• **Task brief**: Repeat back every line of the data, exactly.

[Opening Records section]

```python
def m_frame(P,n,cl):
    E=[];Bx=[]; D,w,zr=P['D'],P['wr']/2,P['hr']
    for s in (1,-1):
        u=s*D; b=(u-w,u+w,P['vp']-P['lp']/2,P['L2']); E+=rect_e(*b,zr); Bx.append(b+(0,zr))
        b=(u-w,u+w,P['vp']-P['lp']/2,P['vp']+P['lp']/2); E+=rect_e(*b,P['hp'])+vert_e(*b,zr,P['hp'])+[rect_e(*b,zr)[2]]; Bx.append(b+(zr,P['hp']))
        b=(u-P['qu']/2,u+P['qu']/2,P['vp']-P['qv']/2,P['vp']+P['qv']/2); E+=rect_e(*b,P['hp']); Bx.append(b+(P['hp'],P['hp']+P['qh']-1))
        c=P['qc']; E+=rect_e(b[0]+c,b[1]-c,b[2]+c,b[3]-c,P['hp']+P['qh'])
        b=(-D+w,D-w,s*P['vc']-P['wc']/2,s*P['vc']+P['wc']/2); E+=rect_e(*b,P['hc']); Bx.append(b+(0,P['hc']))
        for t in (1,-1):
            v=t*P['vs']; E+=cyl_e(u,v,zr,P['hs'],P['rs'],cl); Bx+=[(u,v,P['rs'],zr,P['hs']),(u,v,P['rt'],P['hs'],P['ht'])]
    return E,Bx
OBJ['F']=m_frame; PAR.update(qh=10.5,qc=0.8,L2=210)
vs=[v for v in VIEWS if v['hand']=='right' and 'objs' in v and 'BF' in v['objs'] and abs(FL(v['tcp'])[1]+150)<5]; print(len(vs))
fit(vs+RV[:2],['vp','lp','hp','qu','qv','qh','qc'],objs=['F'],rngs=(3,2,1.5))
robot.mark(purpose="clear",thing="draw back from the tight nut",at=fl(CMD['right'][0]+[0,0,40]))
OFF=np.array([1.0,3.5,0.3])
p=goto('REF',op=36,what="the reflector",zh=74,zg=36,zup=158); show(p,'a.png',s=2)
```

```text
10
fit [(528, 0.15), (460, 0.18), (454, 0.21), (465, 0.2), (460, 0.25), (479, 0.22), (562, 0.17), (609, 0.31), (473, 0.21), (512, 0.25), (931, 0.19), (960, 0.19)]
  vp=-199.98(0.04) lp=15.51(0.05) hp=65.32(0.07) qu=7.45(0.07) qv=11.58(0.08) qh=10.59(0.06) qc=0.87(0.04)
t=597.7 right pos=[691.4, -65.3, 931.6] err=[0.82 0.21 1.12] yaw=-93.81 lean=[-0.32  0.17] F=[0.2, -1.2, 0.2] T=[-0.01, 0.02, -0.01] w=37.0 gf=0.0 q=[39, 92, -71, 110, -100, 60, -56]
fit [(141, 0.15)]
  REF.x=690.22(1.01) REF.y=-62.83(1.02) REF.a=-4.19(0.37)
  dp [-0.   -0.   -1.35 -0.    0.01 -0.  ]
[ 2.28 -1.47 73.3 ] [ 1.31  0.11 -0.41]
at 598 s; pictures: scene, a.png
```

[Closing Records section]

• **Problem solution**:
```python
def m_frame(P,n,cl):
    E=[];Bx=[]; D,w,zr=P['D'],P['wr']/2,P['hr']
    for s in (1,-1):
        u=s*D; b=(u-w,u+w,P['vp']-P['lp']/2,P['L2']); E+=rect_e(*b,zr); Bx.append(b+(0,zr))
        b=(u-w,u+w,P['vp']-P['lp']/2,P['vp']+P['lp']/2); E+=rect_e(*b,P['hp'])+vert_e(*b,zr,P['hp'])+[rect_e(*b,zr)[2]]; Bx.append(b+(zr,P['hp']))
        b=(u-P['qu']/2,u+P['qu']/2,P['vp']-P['qv']/2,P['vp']+P['qv']/2); E+=rect_e(*b,P['hp']); Bx.append(b+(P['hp'],P['hp']+P['qh']-1))
        c=P['qc']; E+=rect_e(b[0]+c,b[1]-c,b[2]+c,b[3]-c,P['hp']+P['qh'])
        b=(-D+w,D-w,s*P['vc']-P['wc']/2,s*P['vc']+P['wc']/2); E+=rect_e(*b,P['hc']); Bx.append(b+(0,P['hc']))
        for t in (1,-1):
            v=t*P['vs']; E+=cyl_e(u,v,zr,P['hs'],P['rs'],cl); Bx+=[(u,v,P['rs'],zr,P['hs']),(u,v,P['rt'],P['hs'],P['ht'])]
    return E,Bx
OBJ['F']=m_frame; PAR.update(qh=10.5,qc=0.8,L2=210)
vs=[v for v in VIEWS if v['hand']=='right' and 'objs' in v and 'BF' in v['objs'] and abs(FL(v['tcp'])[1]+150)<5]; print(len(vs))
fit(vs+RV[:2],['vp','lp','hp','qu','qv','qh','qc'],objs=['F'],rngs=(3,2,1.5))
robot.mark(purpose="clear",thing="draw back from the tight nut",at=fl(CMD['right'][0]+[0,0,40]))
OFF=np.array([1.0,3.5,0.3])
p=goto('REF',op=36,what="the reflector",zh=74,zg=36,zup=158); show(p,'a.png',s=2)
```

```text
10
fit [(528, 0.15), (460, 0.18), (454, 0.21), (465, 0.2), (460, 0.25), (479, 0.22), (562, 0.17), (609, 0.31), (473, 0.21), (512, 0.25), (931, 0.19), (960, 0.19)]
  vp=-199.98(0.04) lp=15.51(0.05) hp=65.32(0.07) qu=7.45(0.07) qv=11.58(0.08) qh=10.59(0.06) qc=0.87(0.04)
t=597.7 right pos=[691.4, -65.3, 931.6] err=[0.82 0.21 1.12] yaw=-93.81 lean=[-0.32  0.17] F=[0.2, -1.2, 0.2] T=[-0.01, 0.02, -0.01] w=37.0 gf=0.0 q=[39, 92, -71, 110, -100, 60, -56]
fit [(141, 0.15)]
  REF.x=690.22(1.01) REF.y=-62.83(1.02) REF.a=-4.19(0.37)
  dp [-0.   -0.   -1.35 -0.    0.01 -0.  ]
[ 2.28 -1.47 73.3 ] [ 1.31  0.11 -0.41]
at 598 s; pictures: scene, a.png
```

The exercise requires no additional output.